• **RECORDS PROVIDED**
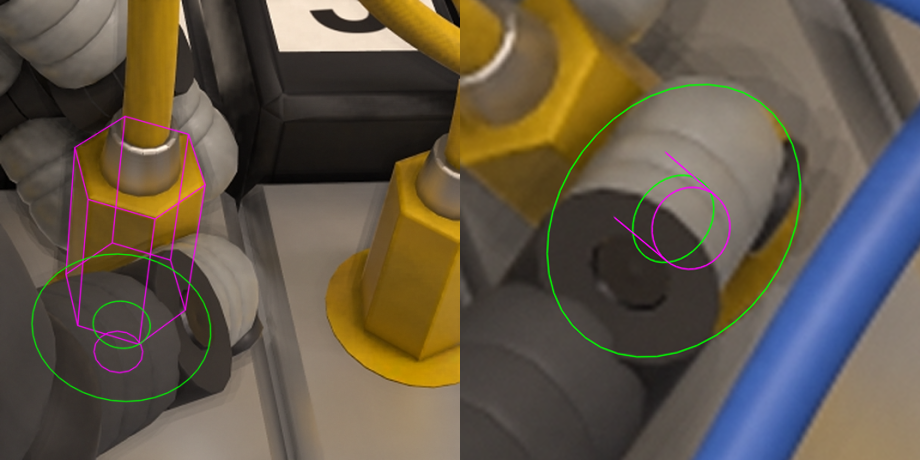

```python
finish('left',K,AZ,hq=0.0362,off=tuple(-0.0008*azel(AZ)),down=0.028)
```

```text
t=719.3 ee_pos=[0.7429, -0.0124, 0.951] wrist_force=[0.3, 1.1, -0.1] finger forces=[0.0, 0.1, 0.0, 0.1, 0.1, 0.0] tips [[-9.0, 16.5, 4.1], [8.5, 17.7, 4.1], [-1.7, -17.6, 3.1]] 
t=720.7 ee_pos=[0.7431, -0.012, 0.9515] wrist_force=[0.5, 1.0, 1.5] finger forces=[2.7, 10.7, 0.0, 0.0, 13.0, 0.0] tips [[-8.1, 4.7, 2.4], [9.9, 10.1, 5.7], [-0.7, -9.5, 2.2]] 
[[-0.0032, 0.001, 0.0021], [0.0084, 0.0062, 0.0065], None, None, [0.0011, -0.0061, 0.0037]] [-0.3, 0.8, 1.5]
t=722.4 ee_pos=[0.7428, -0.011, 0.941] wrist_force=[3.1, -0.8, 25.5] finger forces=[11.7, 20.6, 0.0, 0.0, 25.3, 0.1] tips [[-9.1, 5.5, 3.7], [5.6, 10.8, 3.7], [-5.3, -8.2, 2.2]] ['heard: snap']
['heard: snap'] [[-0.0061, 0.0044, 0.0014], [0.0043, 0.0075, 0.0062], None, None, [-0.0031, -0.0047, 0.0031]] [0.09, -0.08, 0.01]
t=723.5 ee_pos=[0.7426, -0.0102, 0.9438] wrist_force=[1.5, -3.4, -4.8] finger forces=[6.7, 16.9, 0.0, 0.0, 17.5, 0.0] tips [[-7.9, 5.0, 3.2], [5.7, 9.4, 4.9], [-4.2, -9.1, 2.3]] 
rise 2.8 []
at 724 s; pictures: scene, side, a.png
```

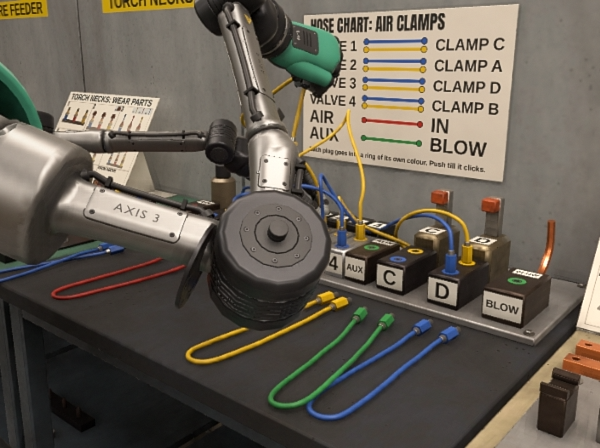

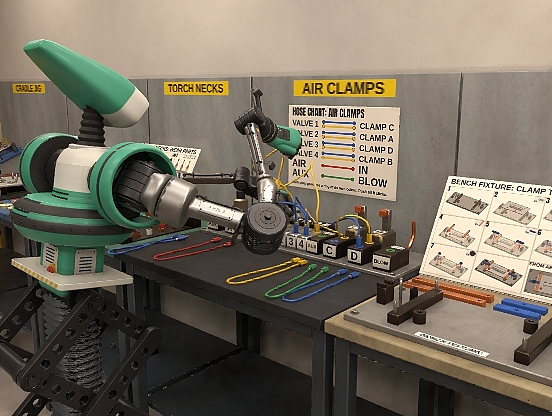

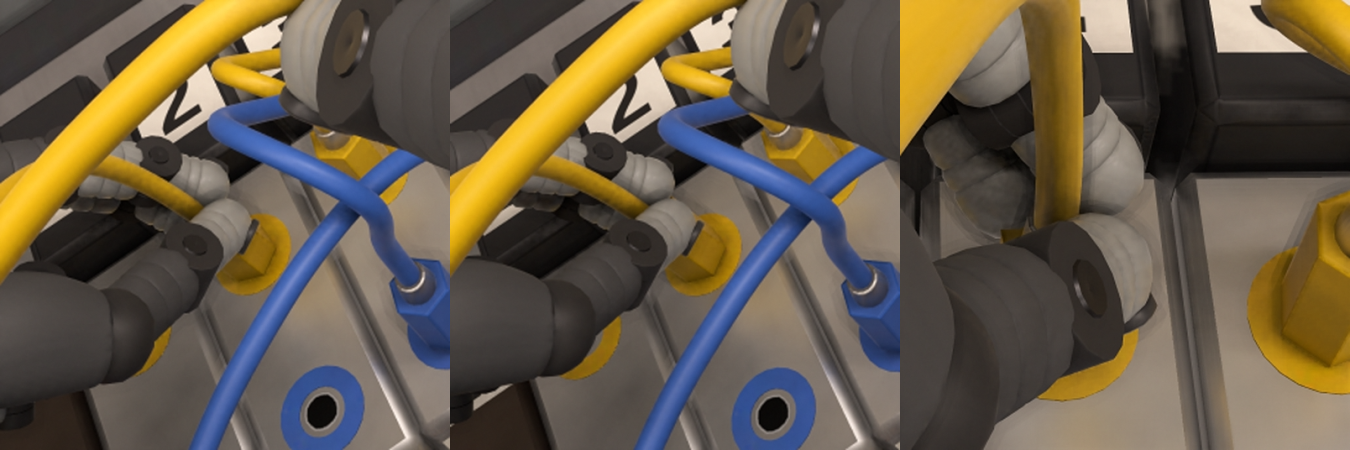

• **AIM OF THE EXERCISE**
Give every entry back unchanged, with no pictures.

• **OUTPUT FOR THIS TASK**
```python
finish('left',K,AZ,hq=0.0362,off=tuple(-0.0008*azel(AZ)),down=0.028)
```

```text
t=719.3 ee_pos=[0.7429, -0.0124, 0.951] wrist_force=[0.3, 1.1, -0.1] finger forces=[0.0, 0.1, 0.0, 0.1, 0.1, 0.0] tips [[-9.0, 16.5, 4.1], [8.5, 17.7, 4.1], [-1.7, -17.6, 3.1]] 
t=720.7 ee_pos=[0.7431, -0.012, 0.9515] wrist_force=[0.5, 1.0, 1.5] finger forces=[2.7, 10.7, 0.0, 0.0, 13.0, 0.0] tips [[-8.1, 4.7, 2.4], [9.9, 10.1, 5.7], [-0.7, -9.5, 2.2]] 
[[-0.0032, 0.001, 0.0021], [0.0084, 0.0062, 0.0065], None, None, [0.0011, -0.0061, 0.0037]] [-0.3, 0.8, 1.5]
t=722.4 ee_pos=[0.7428, -0.011, 0.941] wrist_force=[3.1, -0.8, 25.5] finger forces=[11.7, 20.6, 0.0, 0.0, 25.3, 0.1] tips [[-9.1, 5.5, 3.7], [5.6, 10.8, 3.7], [-5.3, -8.2, 2.2]] ['heard: snap']
['heard: snap'] [[-0.0061, 0.0044, 0.0014], [0.0043, 0.0075, 0.0062], None, None, [-0.0031, -0.0047, 0.0031]] [0.09, -0.08, 0.01]
t=723.5 ee_pos=[0.7426, -0.0102, 0.9438] wrist_force=[1.5, -3.4, -4.8] finger forces=[6.7, 16.9, 0.0, 0.0, 17.5, 0.0] tips [[-7.9, 5.0, 3.2], [5.7, 9.4, 4.9], [-4.2, -9.1, 2.3]] 
rise 2.8 []
at 724 s; pictures: scene, side, a.png
```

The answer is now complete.